I am not qualified to dissect the impact of melody and rhythm and lyrics in the total construct that we define as music and quantify their relative impact. I can only share with you what music as a whole does for me.

So let’s go back to the original question: “We accept that the world today is a better place than it was during the era of the Cavemen.  Is it this way because of scientific advances or because of the arts…use of language specifically?”

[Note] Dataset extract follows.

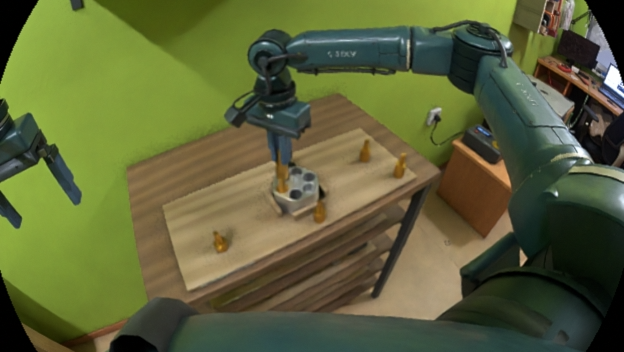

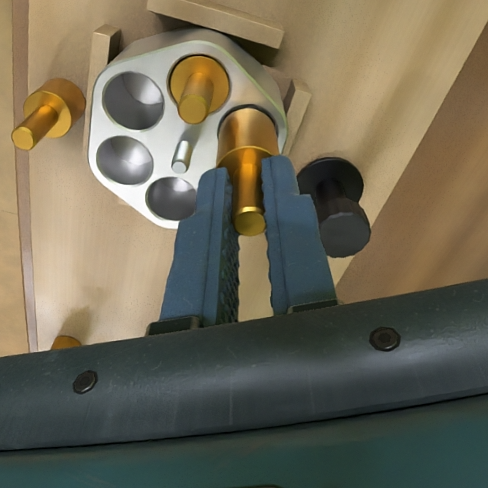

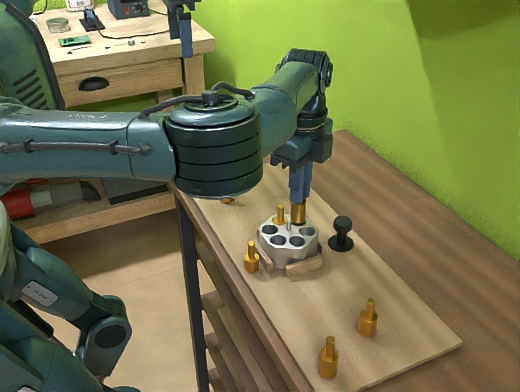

As I contemplated this question I chuckled to myself this afternoon as I made my way home.  Last night we enjoyed the best of R&B music at the Soul in the Sun music festival in Montego Bay, Jamaica.  Peabo Bryon, Jeffery Osbourne and Freddie Jackon stirred my soul. I was literally on my feet from 7pm until 2:30 am when we left. I was the designated driver who did the 3 hour commute back home, windows wide open, radio on to prevent me from falling asleep at the wheel. It was totally worth it. I grooved. I rocked. I felt.  Why was it so important to me to rank art vs science? Isn’t it obvious that they both can and should co-exist as equals? That there is no science without art.. that none is better than the other… That as humans we are indeed multi-dimensional, housers of both the Scientist and the Artist. The Scientist cannot work without the Artist giving him a voice and inspiration. The Artist will not survive without the benefits emanating from the Scientist’s work.